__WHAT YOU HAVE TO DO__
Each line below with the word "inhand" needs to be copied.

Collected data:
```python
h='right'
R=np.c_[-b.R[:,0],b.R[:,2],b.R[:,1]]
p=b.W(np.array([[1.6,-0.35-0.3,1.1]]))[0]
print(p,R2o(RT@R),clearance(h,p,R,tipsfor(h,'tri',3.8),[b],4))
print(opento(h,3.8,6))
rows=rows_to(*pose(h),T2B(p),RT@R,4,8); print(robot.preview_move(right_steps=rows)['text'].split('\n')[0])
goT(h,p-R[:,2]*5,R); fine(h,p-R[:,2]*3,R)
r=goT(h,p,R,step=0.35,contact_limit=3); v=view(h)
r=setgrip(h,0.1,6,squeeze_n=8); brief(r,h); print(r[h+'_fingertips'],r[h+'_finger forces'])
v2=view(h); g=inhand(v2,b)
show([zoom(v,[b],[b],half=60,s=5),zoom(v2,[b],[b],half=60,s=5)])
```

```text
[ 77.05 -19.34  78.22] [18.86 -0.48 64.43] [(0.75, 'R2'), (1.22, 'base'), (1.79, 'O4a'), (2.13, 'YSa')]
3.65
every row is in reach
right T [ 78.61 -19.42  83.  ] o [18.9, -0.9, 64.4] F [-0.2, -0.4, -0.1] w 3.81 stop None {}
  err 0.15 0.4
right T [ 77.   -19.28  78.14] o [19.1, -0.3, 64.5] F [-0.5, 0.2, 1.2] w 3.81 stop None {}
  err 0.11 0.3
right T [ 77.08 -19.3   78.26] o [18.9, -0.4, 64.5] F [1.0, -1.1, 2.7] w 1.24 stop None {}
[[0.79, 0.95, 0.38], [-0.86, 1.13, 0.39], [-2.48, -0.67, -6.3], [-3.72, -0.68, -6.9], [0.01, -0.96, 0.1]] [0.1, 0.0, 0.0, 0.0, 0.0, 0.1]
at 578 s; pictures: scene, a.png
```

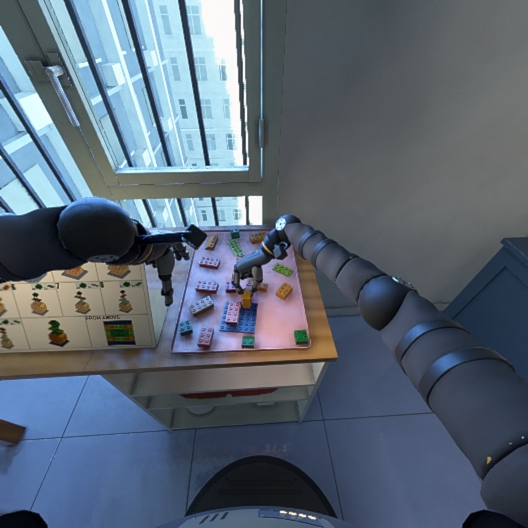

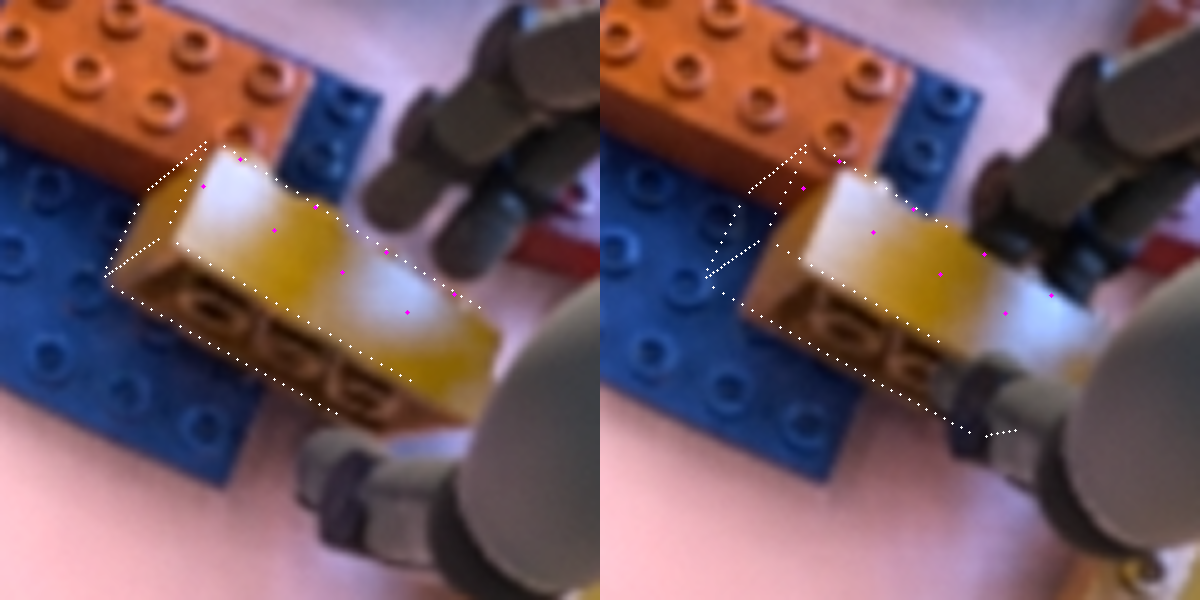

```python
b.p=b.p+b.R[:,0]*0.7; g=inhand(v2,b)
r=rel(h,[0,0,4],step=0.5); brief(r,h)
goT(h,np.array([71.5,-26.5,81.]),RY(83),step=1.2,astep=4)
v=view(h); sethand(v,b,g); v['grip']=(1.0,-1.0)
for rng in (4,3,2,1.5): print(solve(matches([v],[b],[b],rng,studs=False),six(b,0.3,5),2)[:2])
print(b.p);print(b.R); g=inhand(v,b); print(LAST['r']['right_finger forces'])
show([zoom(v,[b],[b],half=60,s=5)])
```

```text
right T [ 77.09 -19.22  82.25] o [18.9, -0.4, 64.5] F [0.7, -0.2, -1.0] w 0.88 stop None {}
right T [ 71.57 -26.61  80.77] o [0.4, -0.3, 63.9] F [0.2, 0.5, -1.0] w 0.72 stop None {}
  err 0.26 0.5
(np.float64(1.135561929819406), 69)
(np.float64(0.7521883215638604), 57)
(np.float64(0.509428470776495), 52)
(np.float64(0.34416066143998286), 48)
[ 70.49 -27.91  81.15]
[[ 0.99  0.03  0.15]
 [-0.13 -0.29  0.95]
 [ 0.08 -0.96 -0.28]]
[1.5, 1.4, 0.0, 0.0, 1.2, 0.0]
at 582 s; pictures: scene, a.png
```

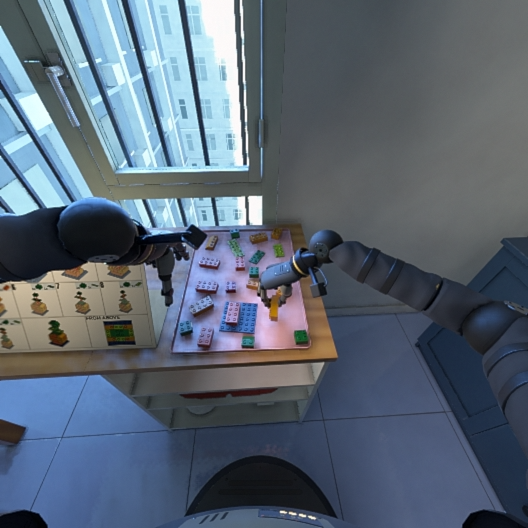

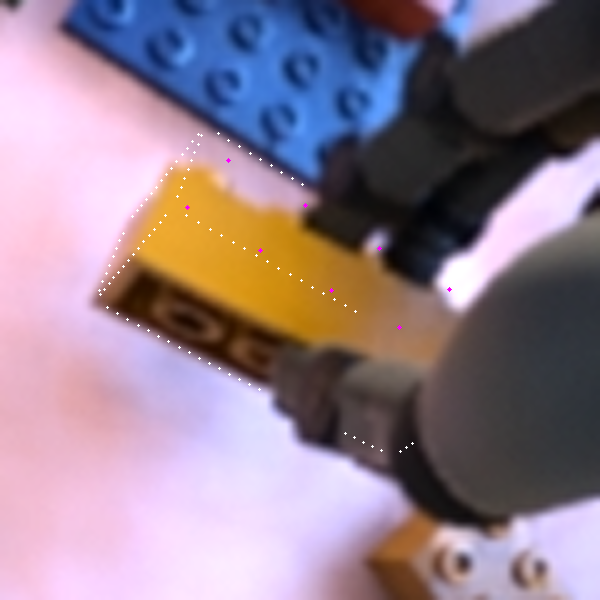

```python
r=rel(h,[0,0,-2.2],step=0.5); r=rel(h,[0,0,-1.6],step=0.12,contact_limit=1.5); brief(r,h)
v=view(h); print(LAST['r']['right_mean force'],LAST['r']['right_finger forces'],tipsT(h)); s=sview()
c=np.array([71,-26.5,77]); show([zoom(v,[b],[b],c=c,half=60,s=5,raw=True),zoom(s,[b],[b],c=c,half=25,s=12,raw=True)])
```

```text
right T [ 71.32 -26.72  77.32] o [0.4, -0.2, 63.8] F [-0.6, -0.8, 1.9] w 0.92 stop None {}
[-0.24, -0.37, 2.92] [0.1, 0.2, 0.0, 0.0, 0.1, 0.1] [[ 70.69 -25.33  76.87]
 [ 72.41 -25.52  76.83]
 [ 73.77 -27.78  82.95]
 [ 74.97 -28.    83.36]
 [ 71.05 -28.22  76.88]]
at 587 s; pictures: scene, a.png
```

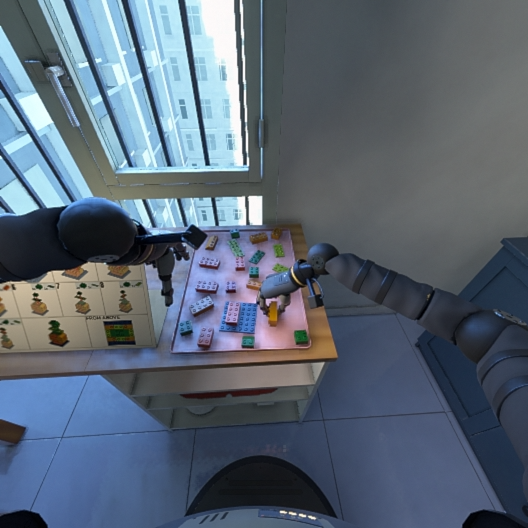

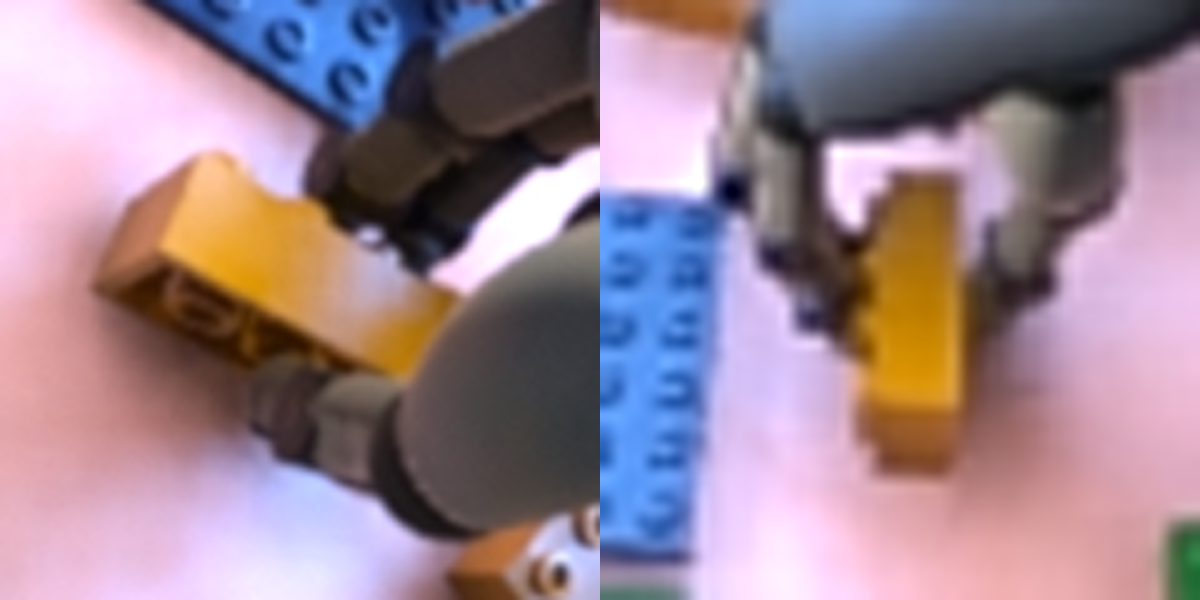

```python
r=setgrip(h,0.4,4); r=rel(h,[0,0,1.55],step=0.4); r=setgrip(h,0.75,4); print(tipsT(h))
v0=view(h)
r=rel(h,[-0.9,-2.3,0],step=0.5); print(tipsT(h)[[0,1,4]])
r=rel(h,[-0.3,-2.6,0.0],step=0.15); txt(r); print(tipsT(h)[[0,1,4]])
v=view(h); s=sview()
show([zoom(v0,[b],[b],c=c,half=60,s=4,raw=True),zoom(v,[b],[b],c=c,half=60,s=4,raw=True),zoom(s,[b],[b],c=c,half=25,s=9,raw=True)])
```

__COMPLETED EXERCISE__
v2=view(h); g=inhand(v2,b)
b.p=b.p+b.R[:,0]*0.7; g=inhand(v2,b)
print(b.p);print(b.R); g=inhand(v,b); print(LAST['r']['right_finger forces'])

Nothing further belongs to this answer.